Hier, les scientifiques du Bulletin of the Atomic Scientists à l’origine de la « Doomsday Clock » (Horloge de l’Apocalypse) ont averti que le monde n’avait jamais été aussi mal en point. Iels ont réglé les aiguilles de leur horloge symbolique sur 85 secondes avant minuit (minuit étant l’heure symbolique de la fin de l’humanité). Jamais auparavant nous n’avions été aussi proches d’une catastrophe mondiale dévastatrice. Les scientifiques sont très inquiet·es face à la menace nucléaire croissante. Iels soulignent que la rivalité entre les grandes puissances s’est transformée en une véritable course aux armements. Le 5 février, le Traité New START, dernier accord encore en vigueur entre la Russie et les États-Unis en matière de contrôle des armes nucléaires, arrivera à expiration. De plus, tous les investissements colossaux que tous les États dotés d’armes nucléaires consacrent à leurs arsenaux ont atteint plus de 100 milliards de dollars en 2024, et risquent de continuer d’augmenter avec l’expiration Traité. La fin du New START mettrait fin à « près de 60 ans d’efforts visant à limiter la concurrence nucléaire entre les deux plus grandes puissances nucléaires du monde », selon les scientifiques.
La Coalition belge contre les armes nucléaires appelle les responsables politiques à inscrire le désarmement nucléaire en tête de leurs priorités. La Coalition soutient l’appel des scientifiques à faire reculer les aiguilles de l’horloge de l’apocalypse, notamment en relançant le dialogue sur le désarmement nucléaire et en concluant de nouveaux accords. Cela revêt également une importance vitale pour les citoyen·nes européen·nes.
Sept pays européens abritent en effet des armes nucléaires étrangères. Une centaine de bombes nucléaires B61 états-uniennes sont actuellement déployées dans six pays membres de l’OTAN (Belgique, Allemagne, Italie, Pays-Bas, Royaume-Uni et Turquie) dans le cadre du partage des tâches nucléaires de l’OTAN. Ces bombes sont conçues pour être utilisées en Europe. Elles transforment les pays hôtes en rampes de lancement et en cibles. La Russie a également déployé des dizaines d’armes nucléaires tactiques en Biélorussie, notamment des missiles dont la portée permet d’atteindre les capitales européennes en quelques minutes. En d’autres termes, deux puissances nucléaires étrangères dirigées par des dirigeants autoritaires ont déployé leurs armes nucléaires sur le territoire européen, et utilisent le continent comme un échiquier nucléaire.

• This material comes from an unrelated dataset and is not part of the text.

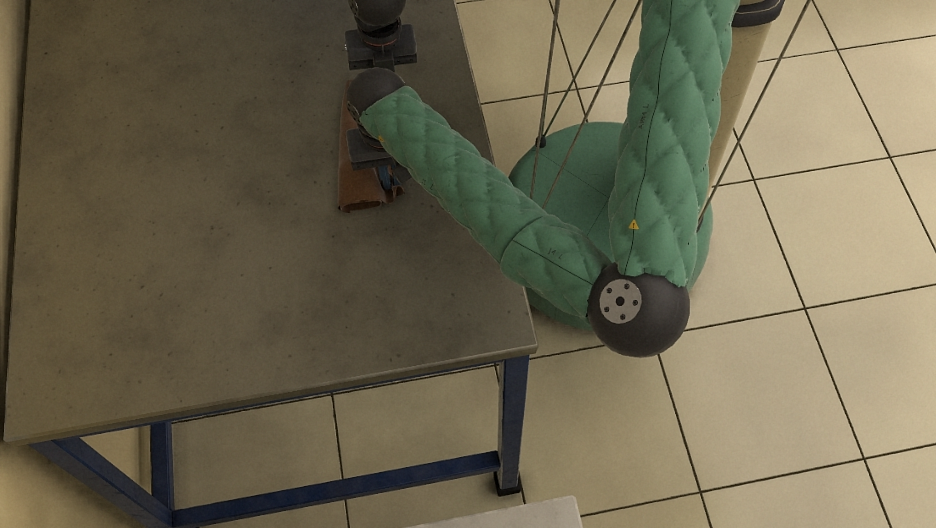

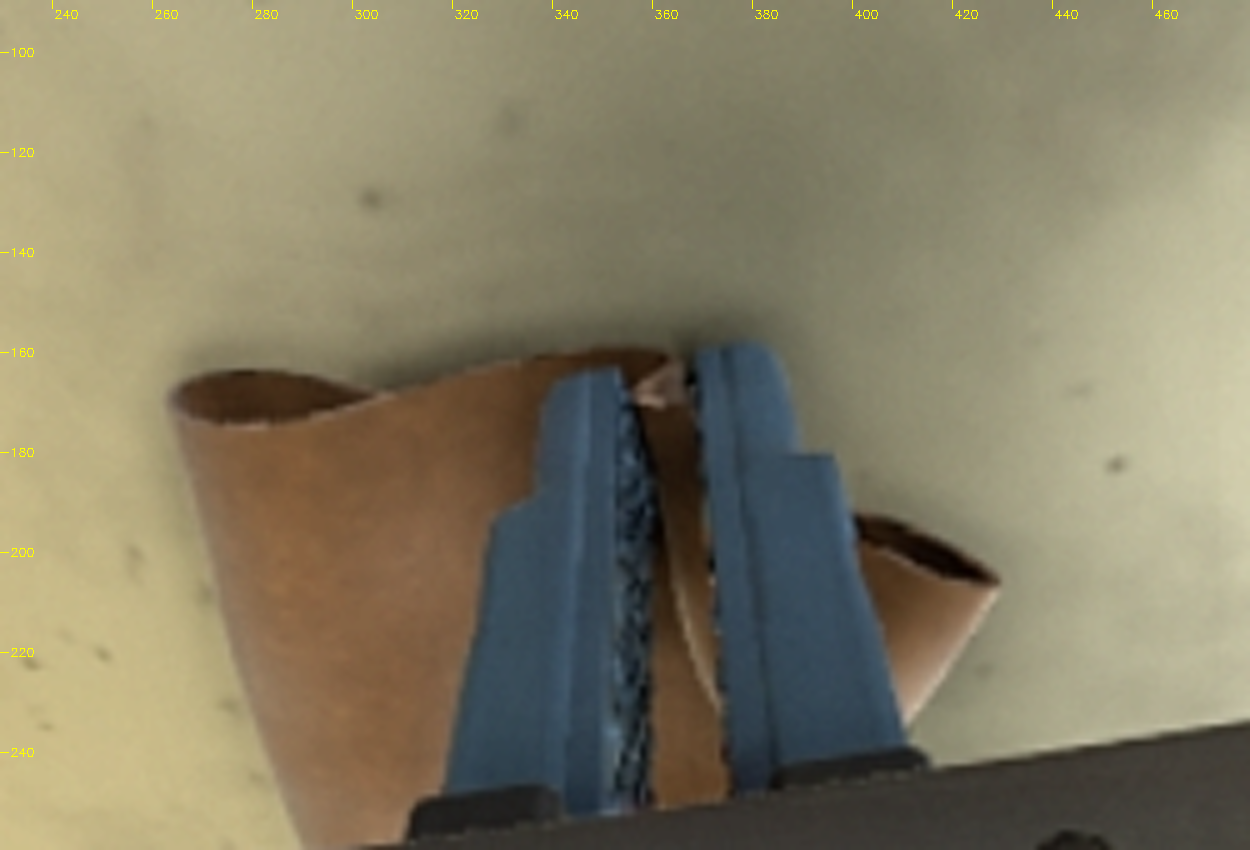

Dans une note politique (voir ci-après), la Coalition formule une série de recommandations à l’intention de notre ministre des Affaires étrangères ainsi qu’aux membres de la commission parlementaire concernée. Bien que la Belgique n’ait pas de pouvoir de négociation direct sur le New START, elle peut exercer une influence politique pour encourager les efforts de désarmement au sein de l’UE, de l’OTAN et de l’ONU, d’autant plus que des armes nucléaires états-uniennes sont déployées sur son territoire (à la base militaire de Kleine Brogel, dans la Limbourg). Notre pays doit veiller à ce que les accords existants sur la limitation des armes nucléaires stratégiques soient maintenus, respectés et renforcés. De nouveaux accords sont également nécessaires pour d’autres systèmes d’armes, tels que les missiles à courte et moyenne portée, et pour l’élimination de toutes les armes nucléaires étrangères dans les pays européens.
La Coalition belge contre les armes nucléaires appelle les responsables politiques à continuer de viser le désarmement nucléaire complet, comme convenu dans le Traité de non-prolifération (TNP), dont la Belgique est partie. Notre pays peut montrer l’exemple en introduisant une interdiction légale des armes nucléaires, et en adhérant au Traité sur l’interdiction des armes nucléaires (TIAN/TPNW) des Nations Unies.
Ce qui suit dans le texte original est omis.